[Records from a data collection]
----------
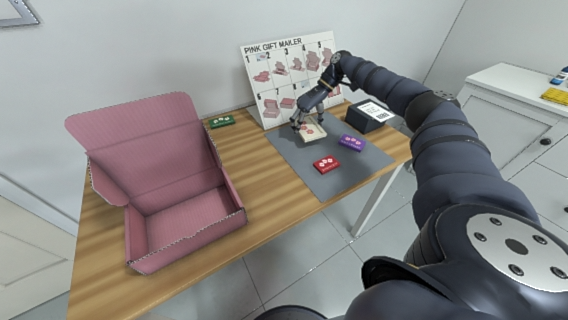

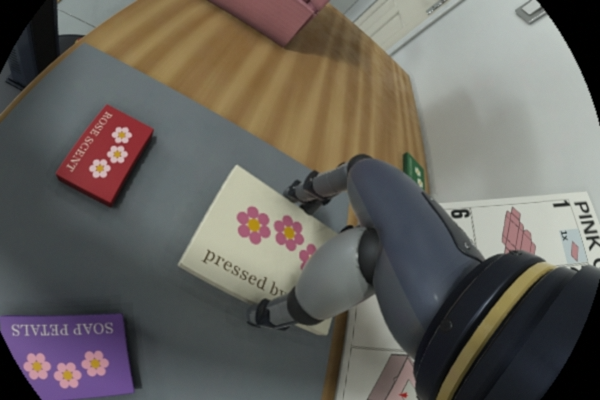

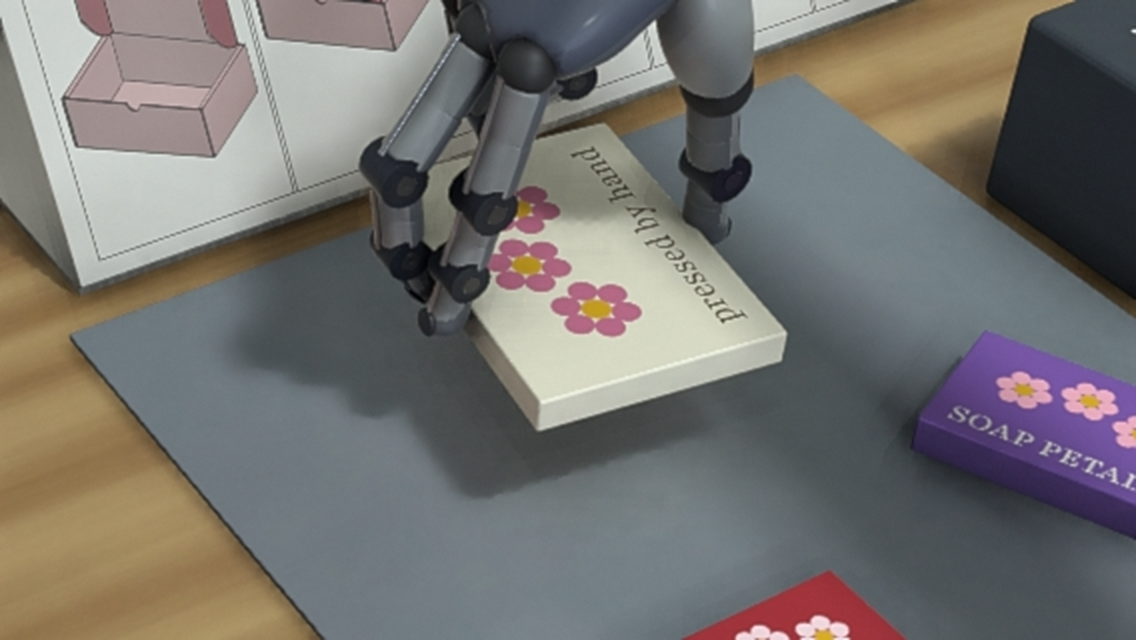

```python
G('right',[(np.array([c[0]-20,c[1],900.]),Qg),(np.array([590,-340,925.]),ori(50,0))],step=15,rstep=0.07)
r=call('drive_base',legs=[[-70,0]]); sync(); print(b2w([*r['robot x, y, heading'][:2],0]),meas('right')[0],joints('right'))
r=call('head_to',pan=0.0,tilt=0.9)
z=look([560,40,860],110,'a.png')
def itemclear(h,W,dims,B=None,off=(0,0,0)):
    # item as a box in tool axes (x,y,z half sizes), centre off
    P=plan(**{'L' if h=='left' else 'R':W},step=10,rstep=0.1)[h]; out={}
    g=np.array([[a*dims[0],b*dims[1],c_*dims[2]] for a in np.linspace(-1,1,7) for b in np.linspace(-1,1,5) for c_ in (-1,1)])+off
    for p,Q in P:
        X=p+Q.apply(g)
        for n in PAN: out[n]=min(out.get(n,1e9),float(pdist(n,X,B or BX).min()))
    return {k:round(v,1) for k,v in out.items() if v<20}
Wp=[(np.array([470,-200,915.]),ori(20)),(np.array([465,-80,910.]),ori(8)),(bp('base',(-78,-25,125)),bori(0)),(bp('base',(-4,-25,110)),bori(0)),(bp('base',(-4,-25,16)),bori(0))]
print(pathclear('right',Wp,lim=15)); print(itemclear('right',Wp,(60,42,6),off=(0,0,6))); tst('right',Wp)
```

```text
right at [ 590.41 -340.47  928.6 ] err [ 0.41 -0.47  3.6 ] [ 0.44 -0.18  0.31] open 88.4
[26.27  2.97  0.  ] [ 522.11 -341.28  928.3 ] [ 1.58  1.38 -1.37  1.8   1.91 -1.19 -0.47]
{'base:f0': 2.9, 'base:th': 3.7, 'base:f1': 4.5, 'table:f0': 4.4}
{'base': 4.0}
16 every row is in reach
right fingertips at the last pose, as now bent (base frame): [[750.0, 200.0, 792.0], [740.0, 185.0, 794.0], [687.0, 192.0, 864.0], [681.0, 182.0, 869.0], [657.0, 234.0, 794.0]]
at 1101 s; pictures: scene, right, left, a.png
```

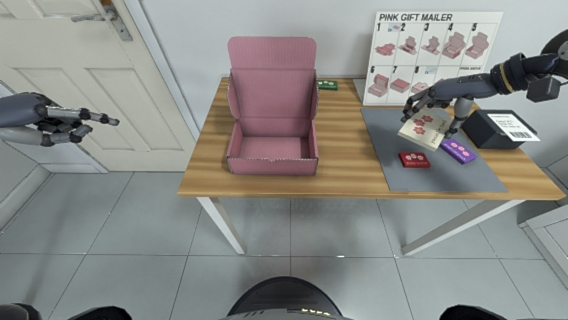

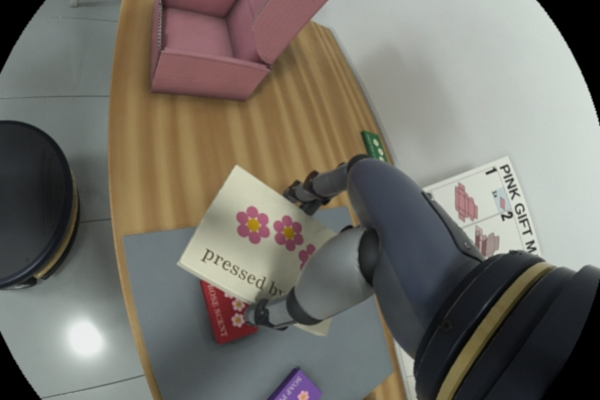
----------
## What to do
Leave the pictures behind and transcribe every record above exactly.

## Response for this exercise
```python
G('right',[(np.array([c[0]-20,c[1],900.]),Qg),(np.array([590,-340,925.]),ori(50,0))],step=15,rstep=0.07)
r=call('drive_base',legs=[[-70,0]]); sync(); print(b2w([*r['robot x, y, heading'][:2],0]),meas('right')[0],joints('right'))
r=call('head_to',pan=0.0,tilt=0.9)
z=look([560,40,860],110,'a.png')
def itemclear(h,W,dims,B=None,off=(0,0,0)):
    # item as a box in tool axes (x,y,z half sizes), centre off
    P=plan(**{'L' if h=='left' else 'R':W},step=10,rstep=0.1)[h]; out={}
    g=np.array([[a*dims[0],b*dims[1],c_*dims[2]] for a in np.linspace(-1,1,7) for b in np.linspace(-1,1,5) for c_ in (-1,1)])+off
    for p,Q in P:
        X=p+Q.apply(g)
        for n in PAN: out[n]=min(out.get(n,1e9),float(pdist(n,X,B or BX).min()))
    return {k:round(v,1) for k,v in out.items() if v<20}
Wp=[(np.array([470,-200,915.]),ori(20)),(np.array([465,-80,910.]),ori(8)),(bp('base',(-78,-25,125)),bori(0)),(bp('base',(-4,-25,110)),bori(0)),(bp('base',(-4,-25,16)),bori(0))]
print(pathclear('right',Wp,lim=15)); print(itemclear('right',Wp,(60,42,6),off=(0,0,6))); tst('right',Wp)
```

```text
right at [ 590.41 -340.47  928.6 ] err [ 0.41 -0.47  3.6 ] [ 0.44 -0.18  0.31] open 88.4
[26.27  2.97  0.  ] [ 522.11 -341.28  928.3 ] [ 1.58  1.38 -1.37  1.8   1.91 -1.19 -0.47]
{'base:f0': 2.9, 'base:th': 3.7, 'base:f1': 4.5, 'table:f0': 4.4}
{'base': 4.0}
16 every row is in reach
right fingertips at the last pose, as now bent (base frame): [[750.0, 200.0, 792.0], [740.0, 185.0, 794.0], [687.0, 192.0, 864.0], [681.0, 182.0, 869.0], [657.0, 234.0, 794.0]]
at 1101 s; pictures: scene, right, left, a.png
```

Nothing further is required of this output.